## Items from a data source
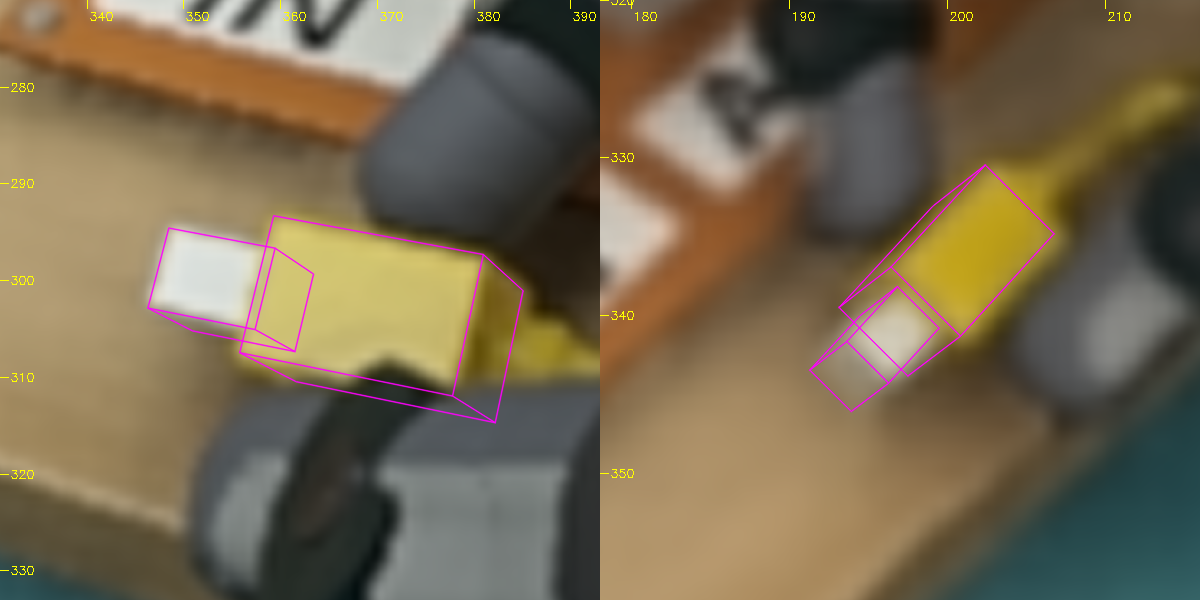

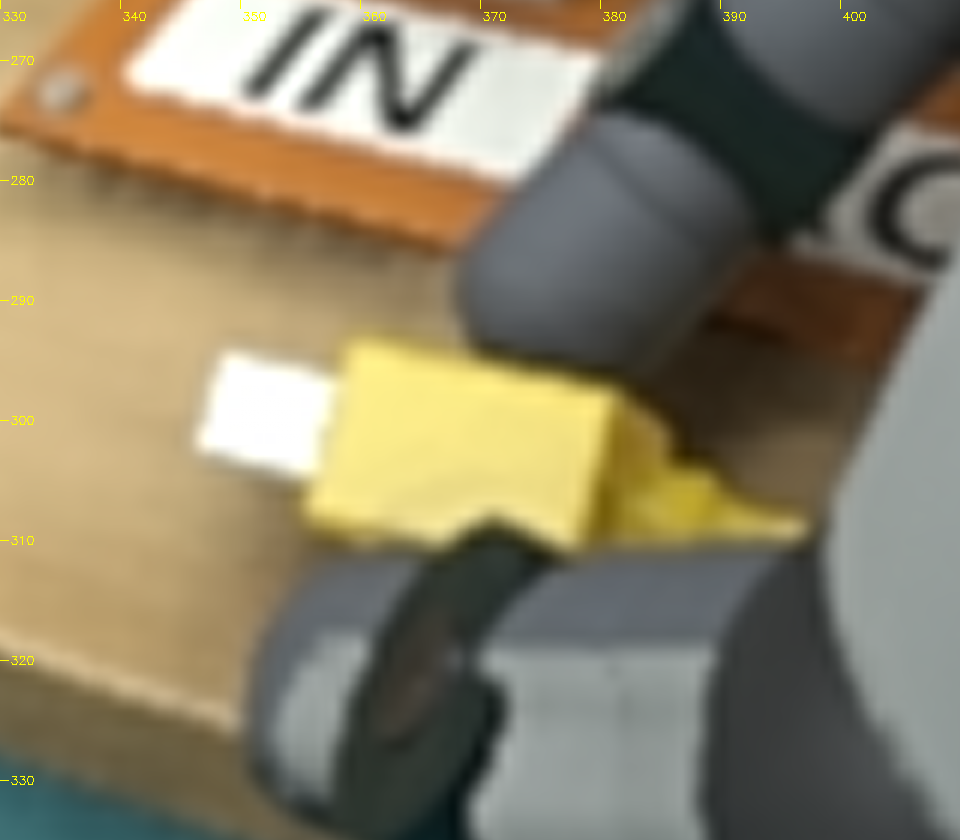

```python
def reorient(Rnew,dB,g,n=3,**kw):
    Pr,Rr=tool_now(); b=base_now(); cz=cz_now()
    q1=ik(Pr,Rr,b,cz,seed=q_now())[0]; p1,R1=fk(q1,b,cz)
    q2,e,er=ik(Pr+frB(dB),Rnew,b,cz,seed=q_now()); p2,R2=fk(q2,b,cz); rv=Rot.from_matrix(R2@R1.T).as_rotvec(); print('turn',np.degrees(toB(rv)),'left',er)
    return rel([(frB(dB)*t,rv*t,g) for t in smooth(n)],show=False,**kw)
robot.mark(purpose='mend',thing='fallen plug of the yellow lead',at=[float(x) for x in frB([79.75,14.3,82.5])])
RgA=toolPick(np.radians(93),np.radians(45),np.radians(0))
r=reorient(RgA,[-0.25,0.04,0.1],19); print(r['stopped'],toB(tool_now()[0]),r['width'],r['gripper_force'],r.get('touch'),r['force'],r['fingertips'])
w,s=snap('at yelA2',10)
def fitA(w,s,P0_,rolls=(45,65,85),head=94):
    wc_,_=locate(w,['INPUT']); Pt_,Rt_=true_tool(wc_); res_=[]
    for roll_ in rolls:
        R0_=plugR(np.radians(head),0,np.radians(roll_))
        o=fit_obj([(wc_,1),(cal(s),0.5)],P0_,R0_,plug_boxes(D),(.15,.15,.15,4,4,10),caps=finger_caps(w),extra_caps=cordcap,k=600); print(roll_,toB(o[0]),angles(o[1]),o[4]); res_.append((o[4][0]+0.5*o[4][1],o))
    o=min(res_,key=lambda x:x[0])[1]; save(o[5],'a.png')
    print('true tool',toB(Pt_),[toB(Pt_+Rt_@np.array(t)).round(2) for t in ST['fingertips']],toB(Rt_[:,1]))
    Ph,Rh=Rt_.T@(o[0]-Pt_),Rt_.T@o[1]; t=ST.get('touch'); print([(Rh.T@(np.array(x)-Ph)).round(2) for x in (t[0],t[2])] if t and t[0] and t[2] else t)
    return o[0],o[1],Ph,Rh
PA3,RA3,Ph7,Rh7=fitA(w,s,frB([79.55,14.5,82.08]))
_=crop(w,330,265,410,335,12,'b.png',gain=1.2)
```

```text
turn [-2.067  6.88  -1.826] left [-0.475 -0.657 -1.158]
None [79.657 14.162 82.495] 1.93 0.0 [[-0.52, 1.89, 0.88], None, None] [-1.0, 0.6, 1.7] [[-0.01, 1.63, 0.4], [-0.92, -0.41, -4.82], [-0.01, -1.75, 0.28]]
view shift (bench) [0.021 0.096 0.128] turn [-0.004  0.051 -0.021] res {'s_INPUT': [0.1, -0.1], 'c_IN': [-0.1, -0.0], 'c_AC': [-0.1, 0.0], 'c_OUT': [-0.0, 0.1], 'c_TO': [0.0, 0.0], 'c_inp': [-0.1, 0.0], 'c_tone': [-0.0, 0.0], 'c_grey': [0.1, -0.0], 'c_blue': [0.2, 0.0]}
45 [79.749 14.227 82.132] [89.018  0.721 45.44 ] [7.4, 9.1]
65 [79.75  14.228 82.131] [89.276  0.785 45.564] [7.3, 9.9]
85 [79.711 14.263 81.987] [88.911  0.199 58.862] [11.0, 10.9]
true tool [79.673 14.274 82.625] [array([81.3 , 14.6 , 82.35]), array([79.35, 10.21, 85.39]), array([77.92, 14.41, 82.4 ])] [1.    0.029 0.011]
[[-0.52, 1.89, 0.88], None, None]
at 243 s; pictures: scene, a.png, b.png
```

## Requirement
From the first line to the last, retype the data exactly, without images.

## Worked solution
```python
def reorient(Rnew,dB,g,n=3,**kw):
    Pr,Rr=tool_now(); b=base_now(); cz=cz_now()
    q1=ik(Pr,Rr,b,cz,seed=q_now())[0]; p1,R1=fk(q1,b,cz)
    q2,e,er=ik(Pr+frB(dB),Rnew,b,cz,seed=q_now()); p2,R2=fk(q2,b,cz); rv=Rot.from_matrix(R2@R1.T).as_rotvec(); print('turn',np.degrees(toB(rv)),'left',er)
    return rel([(frB(dB)*t,rv*t,g) for t in smooth(n)],show=False,**kw)
robot.mark(purpose='mend',thing='fallen plug of the yellow lead',at=[float(x) for x in frB([79.75,14.3,82.5])])
RgA=toolPick(np.radians(93),np.radians(45),np.radians(0))
r=reorient(RgA,[-0.25,0.04,0.1],19); print(r['stopped'],toB(tool_now()[0]),r['width'],r['gripper_force'],r.get('touch'),r['force'],r['fingertips'])
w,s=snap('at yelA2',10)
def fitA(w,s,P0_,rolls=(45,65,85),head=94):
    wc_,_=locate(w,['INPUT']); Pt_,Rt_=true_tool(wc_); res_=[]
    for roll_ in rolls:
        R0_=plugR(np.radians(head),0,np.radians(roll_))
        o=fit_obj([(wc_,1),(cal(s),0.5)],P0_,R0_,plug_boxes(D),(.15,.15,.15,4,4,10),caps=finger_caps(w),extra_caps=cordcap,k=600); print(roll_,toB(o[0]),angles(o[1]),o[4]); res_.append((o[4][0]+0.5*o[4][1],o))
    o=min(res_,key=lambda x:x[0])[1]; save(o[5],'a.png')
    print('true tool',toB(Pt_),[toB(Pt_+Rt_@np.array(t)).round(2) for t in ST['fingertips']],toB(Rt_[:,1]))
    Ph,Rh=Rt_.T@(o[0]-Pt_),Rt_.T@o[1]; t=ST.get('touch'); print([(Rh.T@(np.array(x)-Ph)).round(2) for x in (t[0],t[2])] if t and t[0] and t[2] else t)
    return o[0],o[1],Ph,Rh
PA3,RA3,Ph7,Rh7=fitA(w,s,frB([79.55,14.5,82.08]))
_=crop(w,330,265,410,335,12,'b.png',gain=1.2)
```

```text
turn [-2.067  6.88  -1.826] left [-0.475 -0.657 -1.158]
None [79.657 14.162 82.495] 1.93 0.0 [[-0.52, 1.89, 0.88], None, None] [-1.0, 0.6, 1.7] [[-0.01, 1.63, 0.4], [-0.92, -0.41, -4.82], [-0.01, -1.75, 0.28]]
view shift (bench) [0.021 0.096 0.128] turn [-0.004  0.051 -0.021] res {'s_INPUT': [0.1, -0.1], 'c_IN': [-0.1, -0.0], 'c_AC': [-0.1, 0.0], 'c_OUT': [-0.0, 0.1], 'c_TO': [0.0, 0.0], 'c_inp': [-0.1, 0.0], 'c_tone': [-0.0, 0.0], 'c_grey': [0.1, -0.0], 'c_blue': [0.2, 0.0]}
45 [79.749 14.227 82.132] [89.018  0.721 45.44 ] [7.4, 9.1]
65 [79.75  14.228 82.131] [89.276  0.785 45.564] [7.3, 9.9]
85 [79.711 14.263 81.987] [88.911  0.199 58.862] [11.0, 10.9]
true tool [79.673 14.274 82.625] [array([81.3 , 14.6 , 82.35]), array([79.35, 10.21, 85.39]), array([77.92, 14.41, 82.4 ])] [1.    0.029 0.011]
[[-0.52, 1.89, 0.88], None, None]
at 243 s; pictures: scene, a.png, b.png
```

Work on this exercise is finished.